I think the author has missed something. It is obvious only when the radius is rational, since then the ball is itself of the category "ball with rational radius and rational center".

So what we will do is, we will assume that $B$ has both rational center and rational radius in that step. Then it ok, right? (and obvious,that $B$ is a union of balls with rational radius and rational center).

So from now on, we will assume that both the center and radius are irrational.

There is a point $y$ with rational coordinates inside the ball of radius $0.5r$ centered at $x$.

To start,note that the hypercube (cube in $n$ dimensions) of side length $0.25r$ is contained inside the ball of radius $0.5r$ centered at $x$.

Now, let $x=(x_1,x_2,...,x_n)$, the coordinates. By what we know about the rationals, there is a rational number between (this means not equal to either side) $x_1$ and $x_1+0.25r$. Let's call it $y_1$.

Similarly, there is a rational number between $x_2$ and $x_2+0.25r$. Let's call it $y_2$. Going similarly, there is a rational number between $x_i$ and $x_i+0.25r$. Let's call it $y_i$.

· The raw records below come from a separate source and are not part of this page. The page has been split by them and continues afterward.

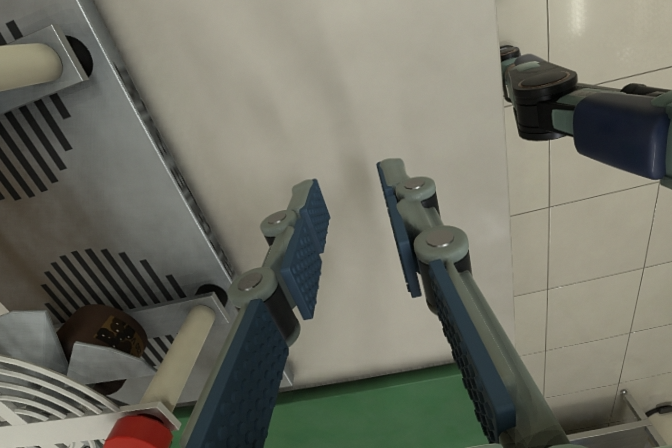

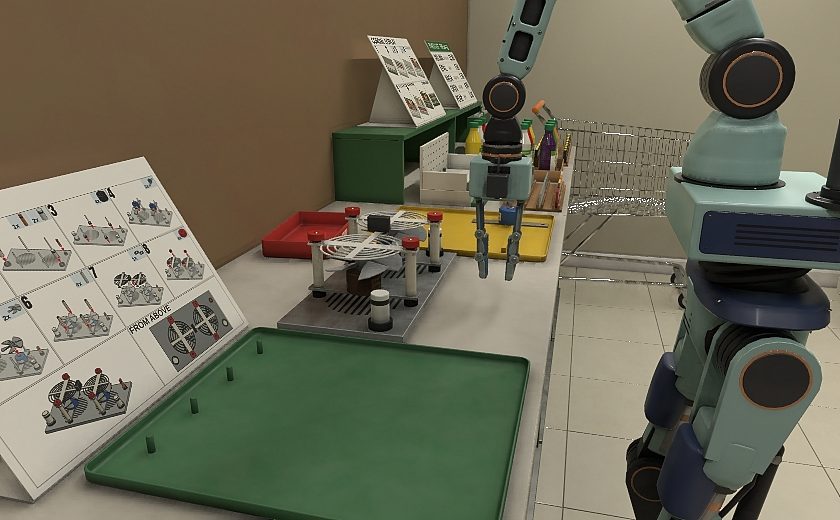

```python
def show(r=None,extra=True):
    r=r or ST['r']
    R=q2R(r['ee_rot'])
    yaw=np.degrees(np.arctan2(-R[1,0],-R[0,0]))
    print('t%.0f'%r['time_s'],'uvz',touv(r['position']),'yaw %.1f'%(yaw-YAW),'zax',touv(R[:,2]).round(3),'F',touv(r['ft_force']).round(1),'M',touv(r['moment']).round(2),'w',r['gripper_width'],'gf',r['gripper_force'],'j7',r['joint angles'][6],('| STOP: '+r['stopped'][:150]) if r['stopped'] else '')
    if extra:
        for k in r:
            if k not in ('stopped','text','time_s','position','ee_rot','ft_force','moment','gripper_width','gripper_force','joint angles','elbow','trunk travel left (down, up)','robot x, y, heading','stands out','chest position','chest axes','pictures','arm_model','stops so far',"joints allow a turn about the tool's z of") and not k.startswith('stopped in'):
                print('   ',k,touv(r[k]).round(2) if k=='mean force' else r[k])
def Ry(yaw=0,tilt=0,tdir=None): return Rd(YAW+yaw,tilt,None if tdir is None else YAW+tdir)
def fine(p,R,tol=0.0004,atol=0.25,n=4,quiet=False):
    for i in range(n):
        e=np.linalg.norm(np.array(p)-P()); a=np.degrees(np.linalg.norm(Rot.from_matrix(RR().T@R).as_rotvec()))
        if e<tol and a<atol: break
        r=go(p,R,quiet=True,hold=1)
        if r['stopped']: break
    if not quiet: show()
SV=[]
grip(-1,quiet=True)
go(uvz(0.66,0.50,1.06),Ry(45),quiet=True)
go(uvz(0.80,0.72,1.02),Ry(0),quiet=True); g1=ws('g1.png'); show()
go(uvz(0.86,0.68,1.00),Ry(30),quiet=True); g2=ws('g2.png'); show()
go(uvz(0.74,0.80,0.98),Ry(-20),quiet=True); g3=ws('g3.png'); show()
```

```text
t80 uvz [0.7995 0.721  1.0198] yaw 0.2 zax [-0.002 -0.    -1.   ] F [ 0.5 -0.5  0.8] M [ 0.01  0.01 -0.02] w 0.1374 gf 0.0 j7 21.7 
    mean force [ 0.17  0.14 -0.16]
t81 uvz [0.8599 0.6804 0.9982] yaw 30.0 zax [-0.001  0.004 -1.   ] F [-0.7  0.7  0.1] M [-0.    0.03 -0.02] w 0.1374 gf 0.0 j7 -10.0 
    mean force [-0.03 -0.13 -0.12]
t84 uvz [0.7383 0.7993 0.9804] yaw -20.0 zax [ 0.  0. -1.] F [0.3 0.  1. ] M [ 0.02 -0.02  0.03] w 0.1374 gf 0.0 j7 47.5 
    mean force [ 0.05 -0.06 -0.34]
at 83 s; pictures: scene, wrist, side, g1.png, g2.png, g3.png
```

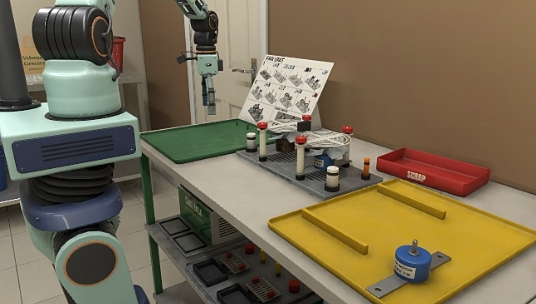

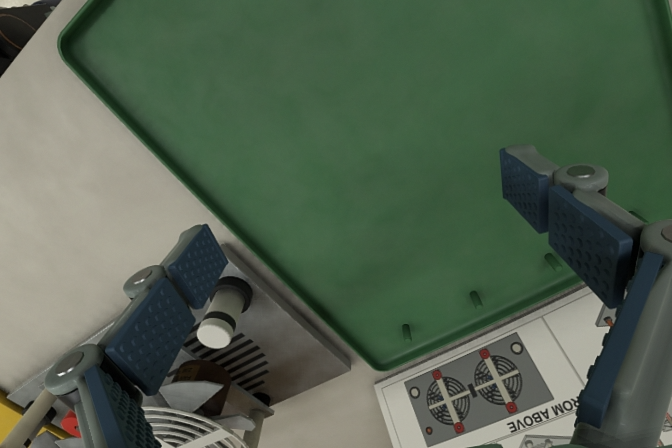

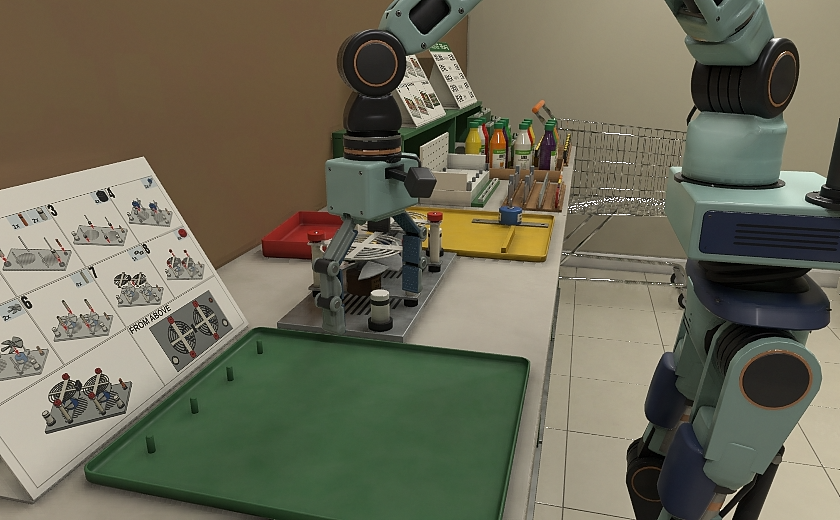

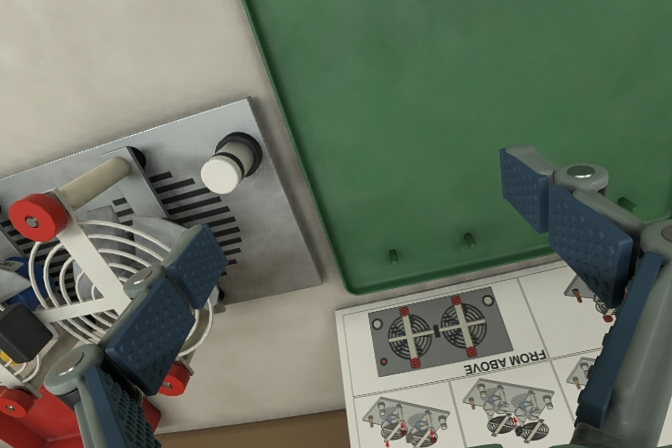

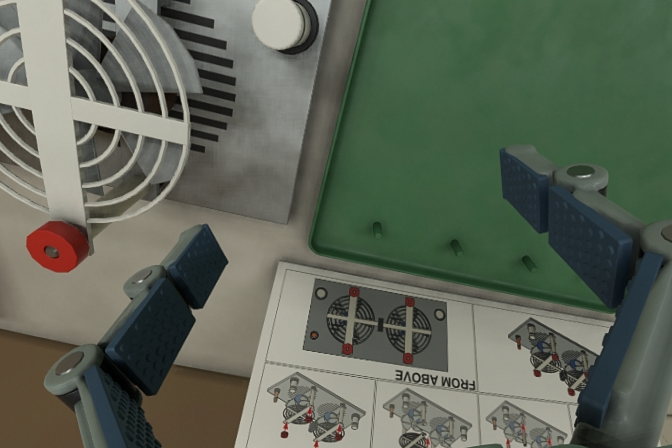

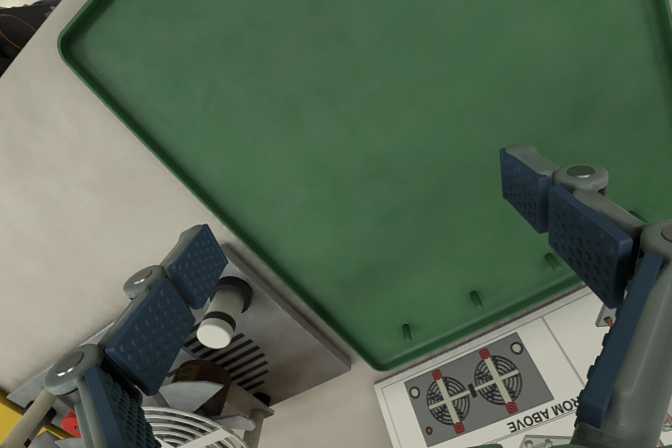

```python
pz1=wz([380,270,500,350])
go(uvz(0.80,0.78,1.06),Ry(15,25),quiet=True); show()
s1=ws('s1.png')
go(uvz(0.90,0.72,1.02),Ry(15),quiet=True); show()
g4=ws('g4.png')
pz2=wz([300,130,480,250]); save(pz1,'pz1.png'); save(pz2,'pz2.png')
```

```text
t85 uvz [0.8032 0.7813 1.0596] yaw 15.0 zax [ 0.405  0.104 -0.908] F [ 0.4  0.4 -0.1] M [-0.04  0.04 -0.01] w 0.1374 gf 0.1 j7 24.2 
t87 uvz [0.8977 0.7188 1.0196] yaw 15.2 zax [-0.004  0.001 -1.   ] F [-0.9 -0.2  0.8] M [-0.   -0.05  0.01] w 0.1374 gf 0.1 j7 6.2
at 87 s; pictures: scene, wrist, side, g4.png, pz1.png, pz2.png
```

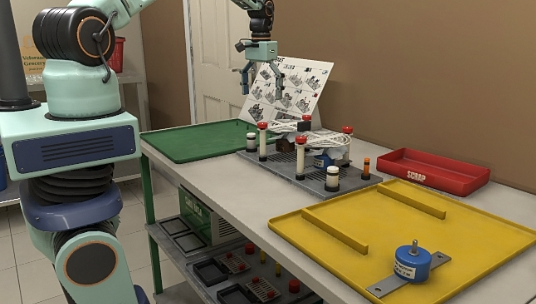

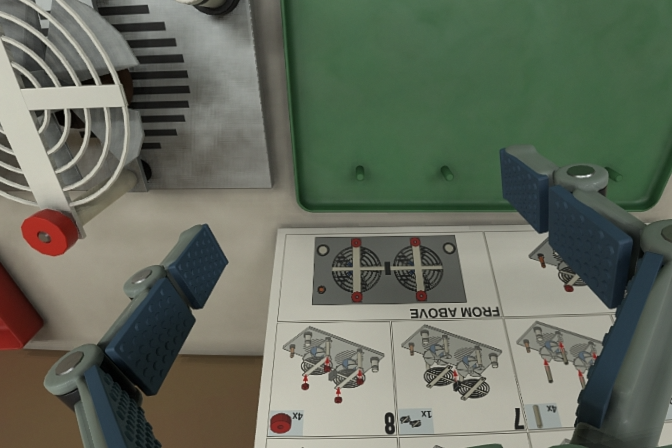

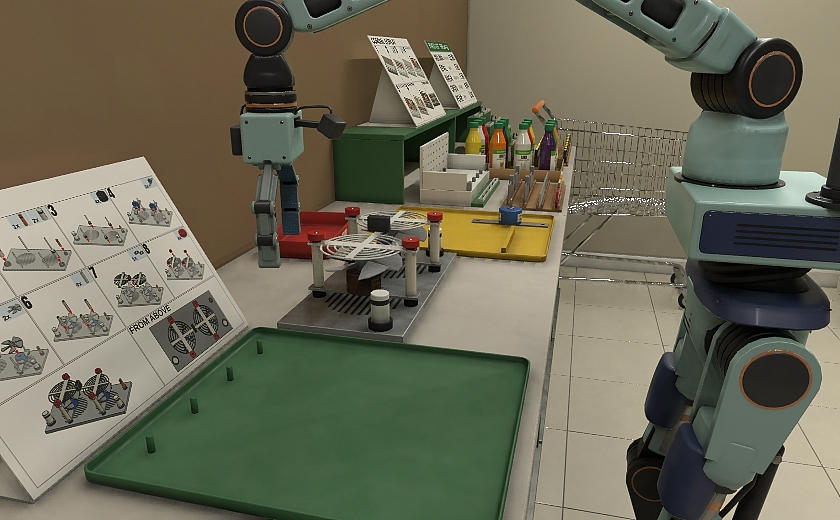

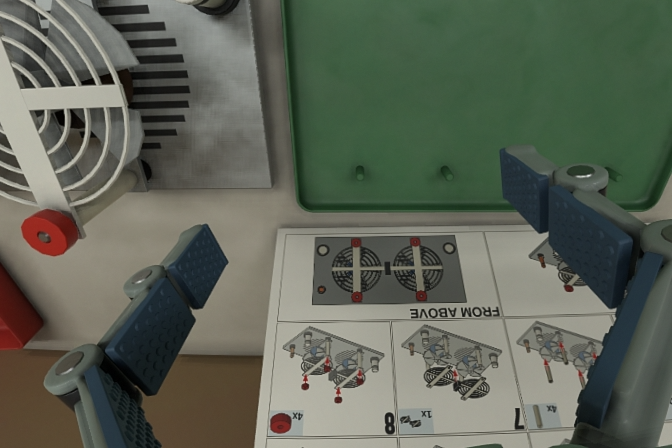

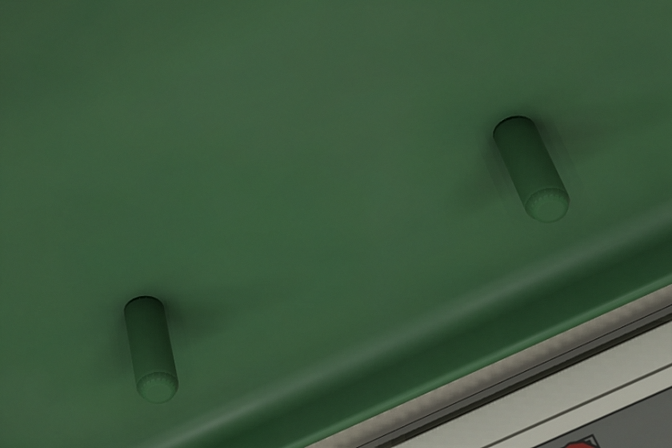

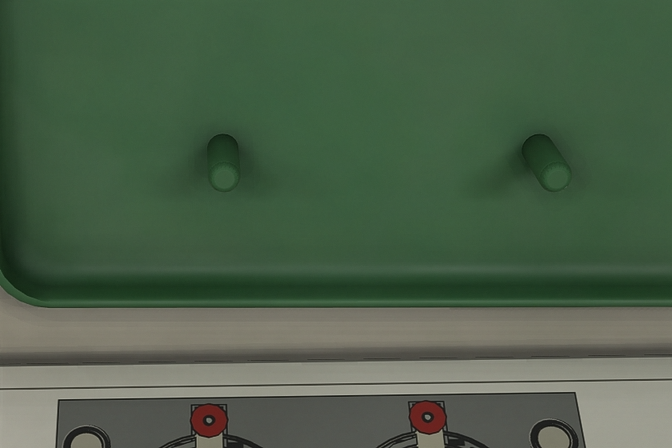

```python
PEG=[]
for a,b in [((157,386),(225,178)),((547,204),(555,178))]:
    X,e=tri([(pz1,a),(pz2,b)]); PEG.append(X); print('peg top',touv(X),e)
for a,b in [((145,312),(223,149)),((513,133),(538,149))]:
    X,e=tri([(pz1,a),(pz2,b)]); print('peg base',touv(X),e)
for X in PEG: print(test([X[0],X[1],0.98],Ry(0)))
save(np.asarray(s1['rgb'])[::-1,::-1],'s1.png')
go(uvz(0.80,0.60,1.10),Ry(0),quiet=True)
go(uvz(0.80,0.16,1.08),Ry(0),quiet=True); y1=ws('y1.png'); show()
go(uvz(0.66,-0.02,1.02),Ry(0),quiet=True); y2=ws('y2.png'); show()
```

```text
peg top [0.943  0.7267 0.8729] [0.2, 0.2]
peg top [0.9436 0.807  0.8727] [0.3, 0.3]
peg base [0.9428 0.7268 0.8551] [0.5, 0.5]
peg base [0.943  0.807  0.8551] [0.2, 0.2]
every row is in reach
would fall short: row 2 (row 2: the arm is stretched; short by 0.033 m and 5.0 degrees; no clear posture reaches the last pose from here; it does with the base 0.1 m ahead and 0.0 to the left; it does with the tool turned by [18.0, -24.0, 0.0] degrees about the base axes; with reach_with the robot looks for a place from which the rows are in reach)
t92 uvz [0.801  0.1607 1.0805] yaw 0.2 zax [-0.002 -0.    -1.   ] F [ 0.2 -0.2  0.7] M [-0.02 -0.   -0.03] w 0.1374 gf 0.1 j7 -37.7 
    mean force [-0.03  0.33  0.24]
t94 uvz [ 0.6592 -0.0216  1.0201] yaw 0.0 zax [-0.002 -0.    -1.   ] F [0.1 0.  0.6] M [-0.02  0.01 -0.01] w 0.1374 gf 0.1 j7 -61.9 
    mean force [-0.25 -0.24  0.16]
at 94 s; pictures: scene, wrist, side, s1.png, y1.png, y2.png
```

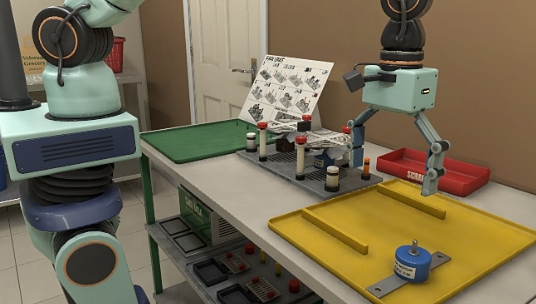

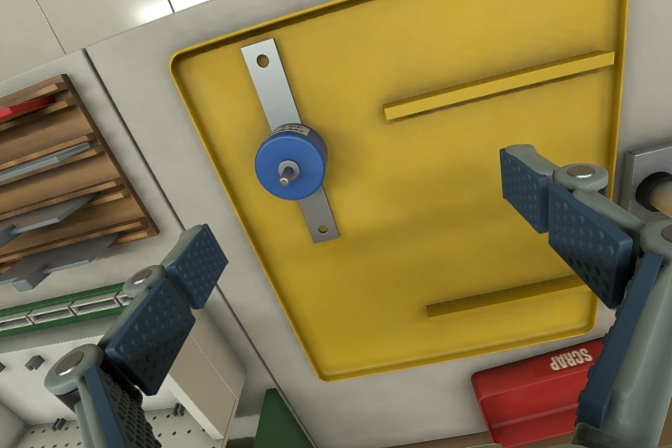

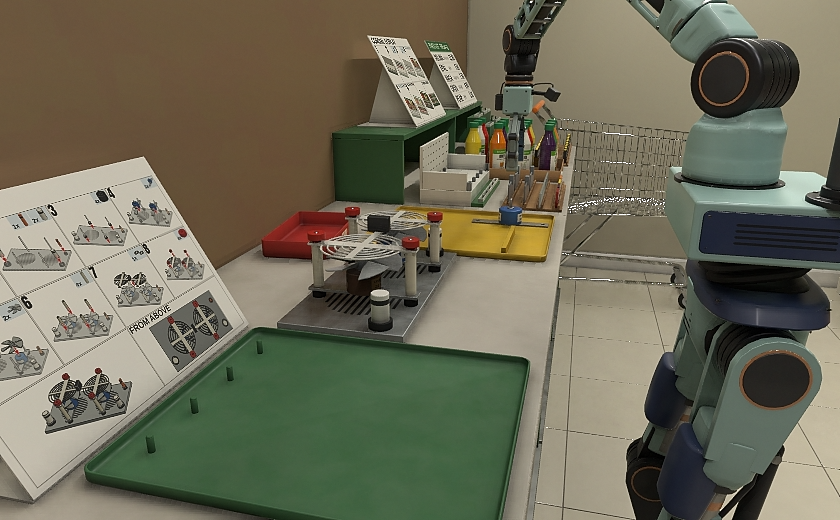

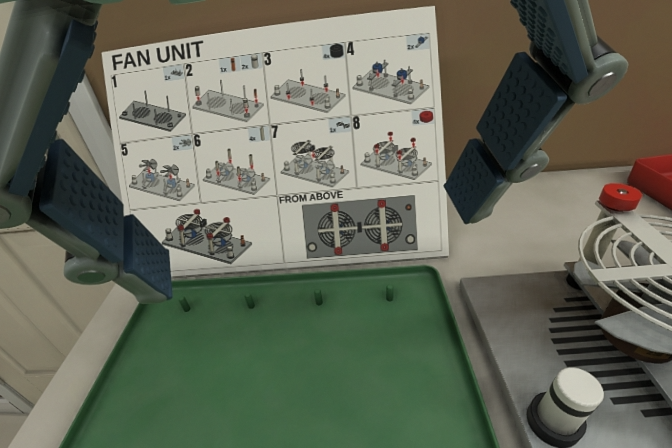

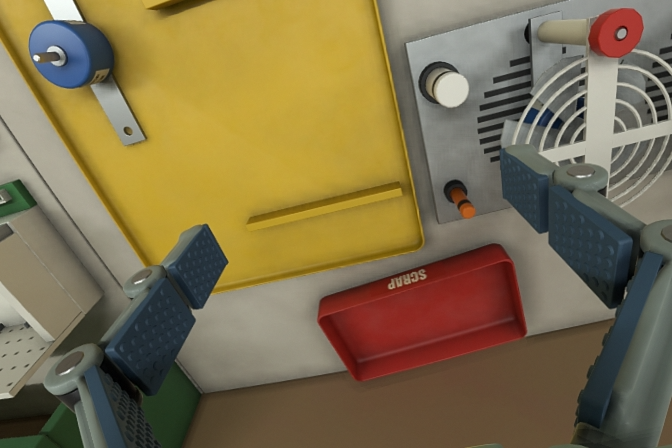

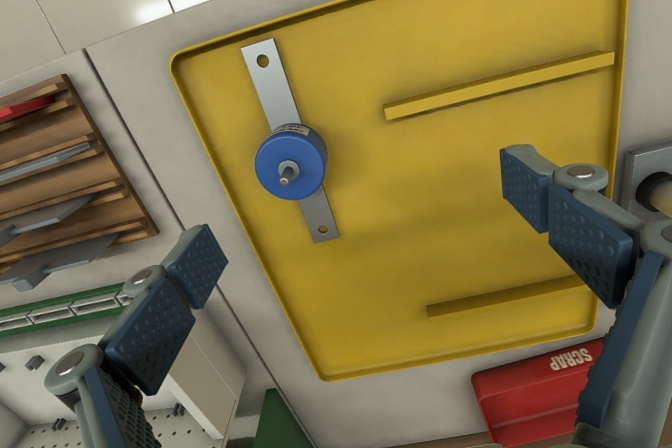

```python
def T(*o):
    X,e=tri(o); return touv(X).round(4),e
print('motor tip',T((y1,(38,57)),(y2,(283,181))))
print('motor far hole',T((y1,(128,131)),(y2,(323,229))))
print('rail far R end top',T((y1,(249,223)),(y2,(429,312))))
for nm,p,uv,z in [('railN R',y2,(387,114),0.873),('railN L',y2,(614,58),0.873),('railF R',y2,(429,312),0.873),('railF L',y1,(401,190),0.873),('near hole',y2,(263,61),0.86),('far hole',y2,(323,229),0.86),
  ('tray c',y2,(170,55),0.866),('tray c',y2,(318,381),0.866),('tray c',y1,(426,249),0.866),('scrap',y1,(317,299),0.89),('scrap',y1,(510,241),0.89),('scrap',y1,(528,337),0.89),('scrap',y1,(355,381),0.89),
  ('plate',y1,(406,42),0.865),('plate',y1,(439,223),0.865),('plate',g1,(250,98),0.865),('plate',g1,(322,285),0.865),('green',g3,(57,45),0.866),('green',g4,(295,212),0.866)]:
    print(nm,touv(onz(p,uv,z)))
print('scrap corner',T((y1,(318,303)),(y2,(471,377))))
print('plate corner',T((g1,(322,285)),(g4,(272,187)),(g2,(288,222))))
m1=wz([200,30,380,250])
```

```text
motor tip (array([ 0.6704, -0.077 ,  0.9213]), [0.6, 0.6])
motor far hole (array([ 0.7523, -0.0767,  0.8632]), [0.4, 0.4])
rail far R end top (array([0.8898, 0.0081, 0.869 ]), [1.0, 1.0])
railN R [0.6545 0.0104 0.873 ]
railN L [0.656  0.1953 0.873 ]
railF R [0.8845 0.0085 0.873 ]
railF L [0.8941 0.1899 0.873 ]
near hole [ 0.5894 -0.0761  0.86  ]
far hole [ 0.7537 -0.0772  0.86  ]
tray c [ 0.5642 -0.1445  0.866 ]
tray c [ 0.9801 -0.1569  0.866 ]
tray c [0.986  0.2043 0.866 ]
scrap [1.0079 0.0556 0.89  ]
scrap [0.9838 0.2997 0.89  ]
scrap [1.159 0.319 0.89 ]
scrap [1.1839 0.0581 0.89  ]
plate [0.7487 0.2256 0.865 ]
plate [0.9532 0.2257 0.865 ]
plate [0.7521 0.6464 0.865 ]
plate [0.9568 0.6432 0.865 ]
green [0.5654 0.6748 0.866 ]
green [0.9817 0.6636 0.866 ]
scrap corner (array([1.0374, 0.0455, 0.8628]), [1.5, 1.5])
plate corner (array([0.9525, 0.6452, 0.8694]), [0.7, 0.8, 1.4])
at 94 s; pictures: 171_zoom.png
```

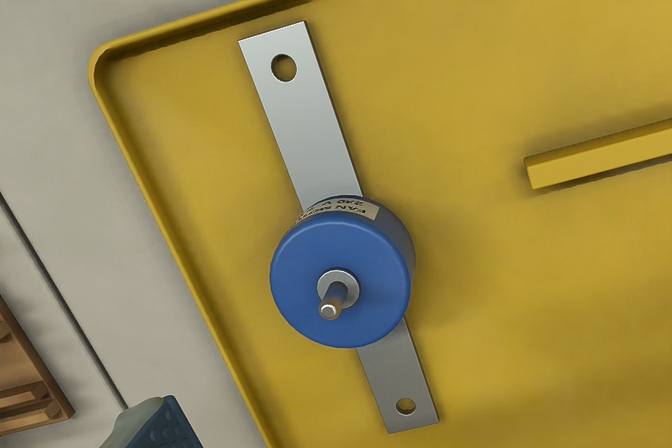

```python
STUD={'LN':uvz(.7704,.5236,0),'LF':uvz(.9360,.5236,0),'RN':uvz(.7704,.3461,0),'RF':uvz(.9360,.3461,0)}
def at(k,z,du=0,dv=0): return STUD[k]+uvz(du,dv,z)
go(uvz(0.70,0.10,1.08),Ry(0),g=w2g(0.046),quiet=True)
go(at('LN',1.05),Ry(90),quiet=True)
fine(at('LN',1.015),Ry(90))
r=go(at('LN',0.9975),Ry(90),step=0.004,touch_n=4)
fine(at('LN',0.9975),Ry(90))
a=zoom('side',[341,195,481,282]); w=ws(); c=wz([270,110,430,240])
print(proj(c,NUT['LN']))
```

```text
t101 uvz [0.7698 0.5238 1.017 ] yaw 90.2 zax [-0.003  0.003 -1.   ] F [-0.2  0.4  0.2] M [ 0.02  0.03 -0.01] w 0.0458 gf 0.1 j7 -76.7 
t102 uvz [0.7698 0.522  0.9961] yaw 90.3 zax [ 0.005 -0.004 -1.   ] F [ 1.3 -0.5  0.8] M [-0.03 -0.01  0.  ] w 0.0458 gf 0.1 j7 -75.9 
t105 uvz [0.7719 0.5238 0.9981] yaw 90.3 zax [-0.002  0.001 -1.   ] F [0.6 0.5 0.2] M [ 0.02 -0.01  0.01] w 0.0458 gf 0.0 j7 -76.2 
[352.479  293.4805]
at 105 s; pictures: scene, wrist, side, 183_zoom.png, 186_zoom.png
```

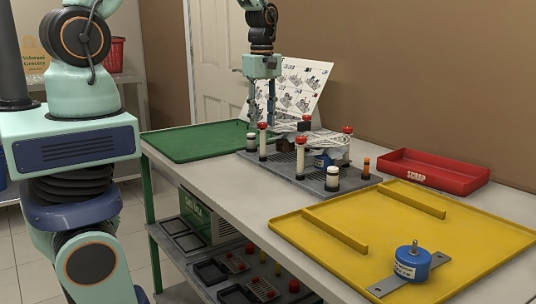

Having done this for all the corrdinates, look at $y=(y_1,y_2,...,y_i)$. It is easy to see that $y$ lies inside the hypercube of length $0.25r$, and hence inside the ball of radius $0.5r$ centered at $x$, and $y$ has all rational coordinates.

My guess is I have to play around and find a bijective function that connects each ball with an integer.

Yes, you have to do that.

Please get back on any kind of doubts. I want to make sure you are clear with this.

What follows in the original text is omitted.